Most horse-advocacy groups endorse PZP, but that is not the case with GnRH, or GonaCon, which they say has not been proven safe.

"GonaCon interferes with the animals' reproductive hormones and could negatively impact natural behaviors. It is important to preserve these natural behaviors since that is what distinguishes wild horses from their domestic counterparts," said Suzanne Roy, executive director of the American Wild Horse Preservation Campaign.

Killing healthy horses will raise far bigger objections. The practice is allowed under the 1971 Wild Free-roaming Horses and Burros Act, but current federal regulations will not permit Department of Agriculture inspectors to sign off on horse meat. Utah lawmakers want to change that so meat from Utah horses can be sold.

"There is a need for the animal protein worldwide but because we don't allow a federal inspector to inspect packing houses we have not been able to utilize the resources we have," Sen. David Hinkins, R-Orangeville, said at a Feb. 9 appropriations committee meeting. Kathrens noted there are no U.S. slaughterhouses that handle horses, so animals marked for slaughter would have to be exported. The last time a buyer shipped wild horses to Mexico, more than five years ago, the public outcry was intense and the Interior Department put a stop to it.

Utah lawmakers said the state Division of Wildlife Resources has developed a detailed horse management plan, but DWR Director Greg Sheehan said the plan has yet to be fleshed out since there are so many unknowns about how much authority Utah could get. He said long-term warehousing of horses is not an option.

"That could cost millions of dollars. Our state is not interested in doing that," Sheehan said. He suspects that destroying horses could be the humane thing to do if it prevents herds from starving.

"We don't do that with dogs and cats," Sheehan said. "We prosecute people who allow their horses to get like that."

County commissioners complain that, under BLM management, horses are suffering on ranges that have become depleted due to overpopulation.

"We have completely decimated the springs.
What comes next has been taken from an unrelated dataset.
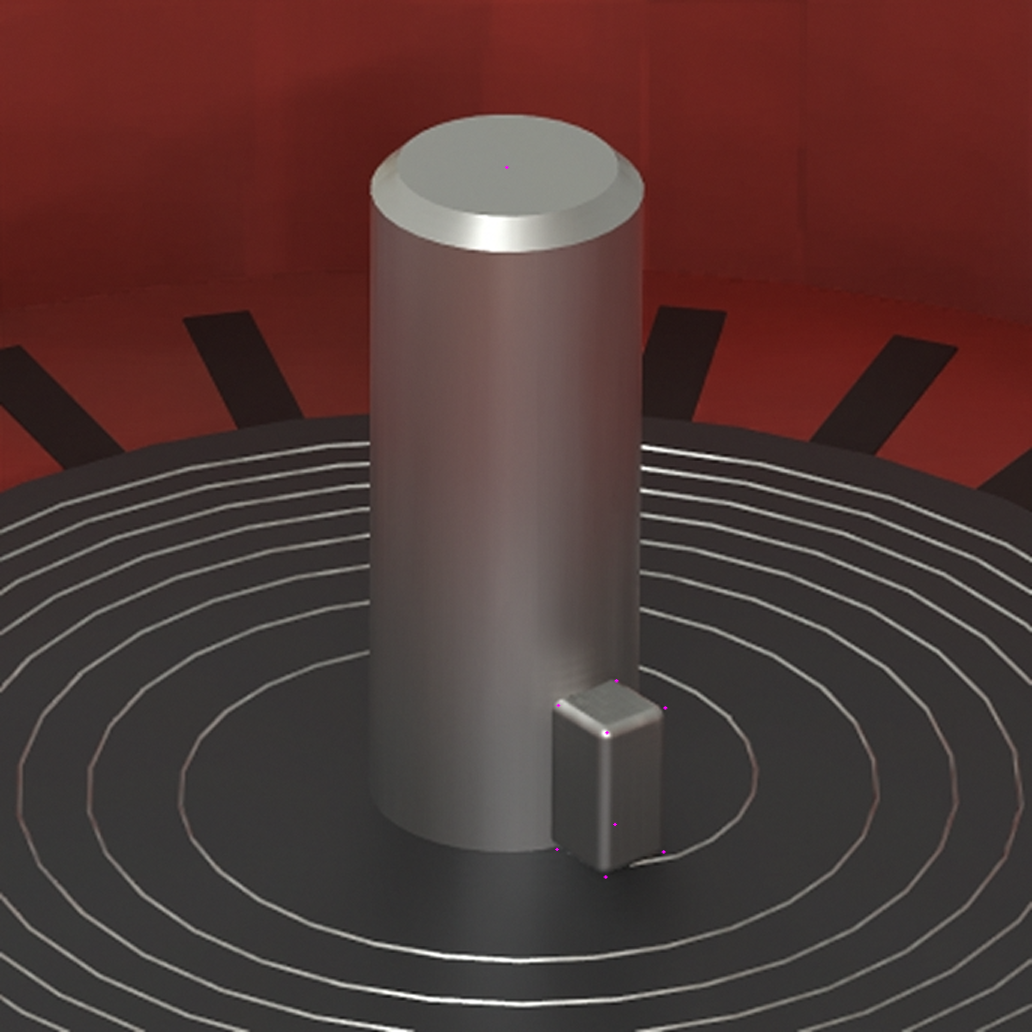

You can't fence off the springs, the horses have trampled them.... Horses are grazing 24 hours a day, 365 days a year. They go where they want. There is no management whatsoever unless they keep the numbers down. It's obvious BLM is not able to manage them," Beaver County Commissioner Tammy Pearson told lawmakers earlier this month. "We need to take the emotion out of this. Our wildlife is suffering. Our livestock are suffering. Our natural resources are suffering. In our desert climate, there is no coming back on this. Our springs are drying up. It's like ground zero."

Horse advocates say it's ridiculous to blame horses for range conditions when cattle outnumber horses by as much as 9-to-1 on the West's public ranges. They agree corralling horses for life is too costly and ineffective, but they would rather see the BLM do more on-the-range management, principally through administering PZP with dart guns, obviating the need for roundups.

Wild horses occupy about 2 million acres in Utah, or about 10 percent of the BLM land open to livestock grazing.

"It seems like wild horses have become a lightning rod for the ranchers' dissatisfaction with the federal government," Roy said, "but the reality is that wild horses occupy a tiny fraction of federal lands grazed by livestock."